Former North Carolina biker chief William (Chains) Flamont died in a motorcycle crash this fall. The 70-year old Flamont headed the Charlotte chapter of The Outlaws Motorcycle Club in the 1970s and first part of the 1980s, but had hung up his renegade biker spurs following a federal prison sentence. He was killed instantly when his Harley Davidson motorcycle collided with a Jeep Grand Cherokee on September 26 driving on Highway 70 in Hickory, North Carolina.
For most of the 1970s, the Charlotte area Outlaws were at war with the Hells Angels Motorcycle Club for control of drugs and prostitution in the Queen City, a southeast biker hub invaded by the Midwest-based Outlaws and west coast-based Hells Angels at the beginning of the decade. Authorities chalked up at least a dozen gangland homicides to the unrest. For The Outlaws, the city of Charlotte served as a key way station for the club’s narcotics trafficking ventures, which spanned from up north in Detroit and Chicago all the way down to the vice hotbed of South Florida.
Tagged by the government as the most powerful biker boss in North Carolina, Flamont was busted in an FBI sting in November 1982 for his role at the center of a cocaine and marijuana distribution ring. A group of undercover FBI agents had infiltrated Charlotte’s biker underworld months earlier as part of a high-priority investigation into the club dubbed Operation Countervail. Flamont only ended up doing two years behind bars and retired from being president of the Charlotte Outlaws upon walking free, going to work for a local Harley Davidson dealership instead.

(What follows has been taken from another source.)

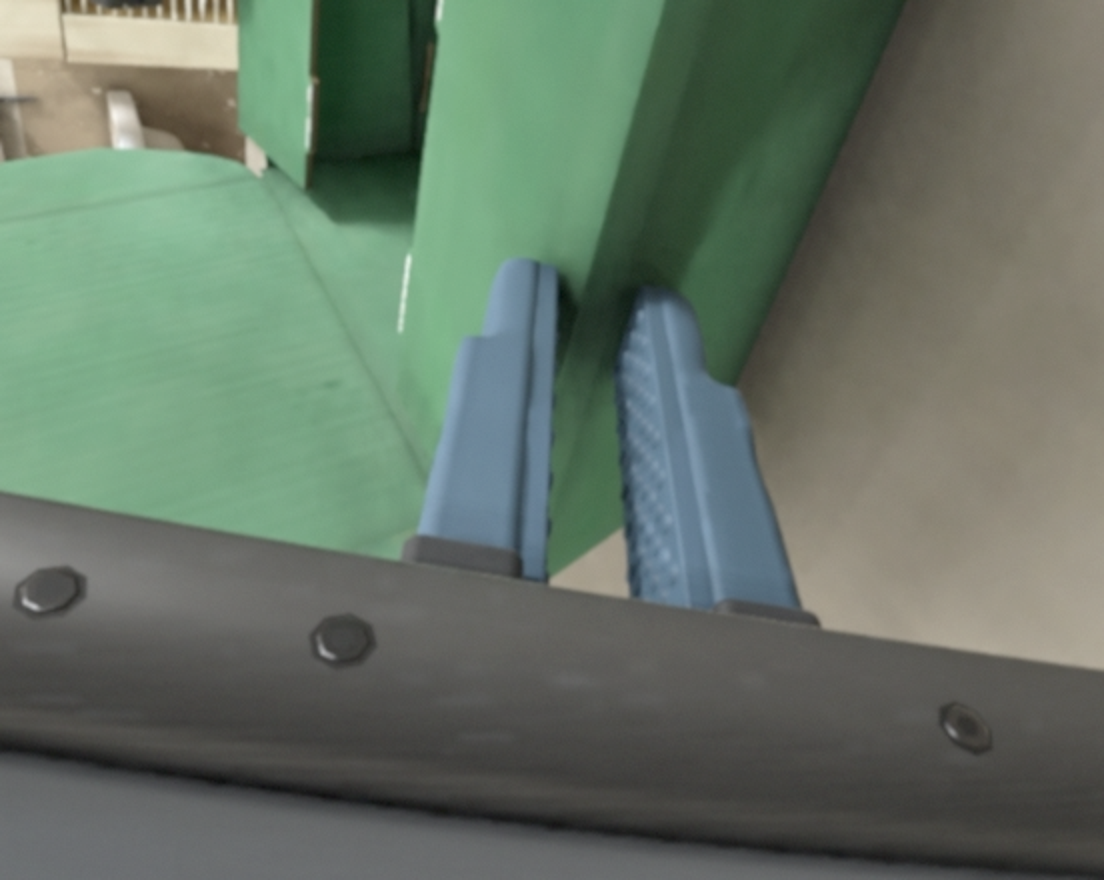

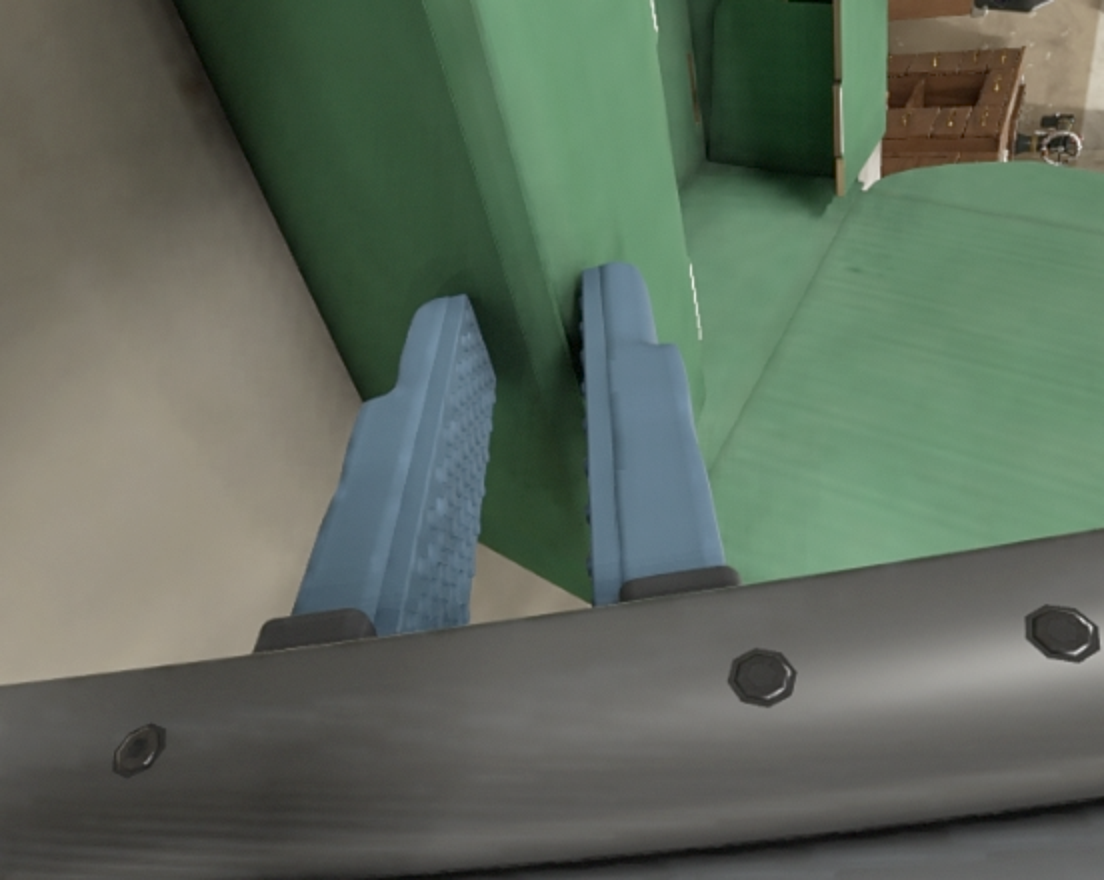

On an early morning in the summer of 1979, Flamont was the first person to discover the gory bloodshed in the Queen City’s notorious July 4th Massacre, the mass murder of three Outlaws, a teenage girl and a 28-year old man inside the Outlaws clubhouse in Charlotte — victims of an internal club squabble gone wrong. Traveling back to the Outlaws headquarters after a late-night of partying, Flamont found club members William (Mouse) Dronenberg, Leonard (Terrible Terry) Henderson and William (Waterhead) Allen, along with Bridgette (The Midget) Benfield and Randy Feazell, all shot to death. They had been slain in their sleep.
Benfield, days shy of her 18th birthday, was Henderson’s girlfriend. Feazell had recently met and befriended Mouse Dronenberg, the club’s designated tattoo artist, and was staying overnight at the clubhouse. Terrible Terry Henderson was the Charlotte Outlaws’ top enforcer. Waterhead Allen had fallen asleep standing guard at the clubhouse doorway when he was shot dead.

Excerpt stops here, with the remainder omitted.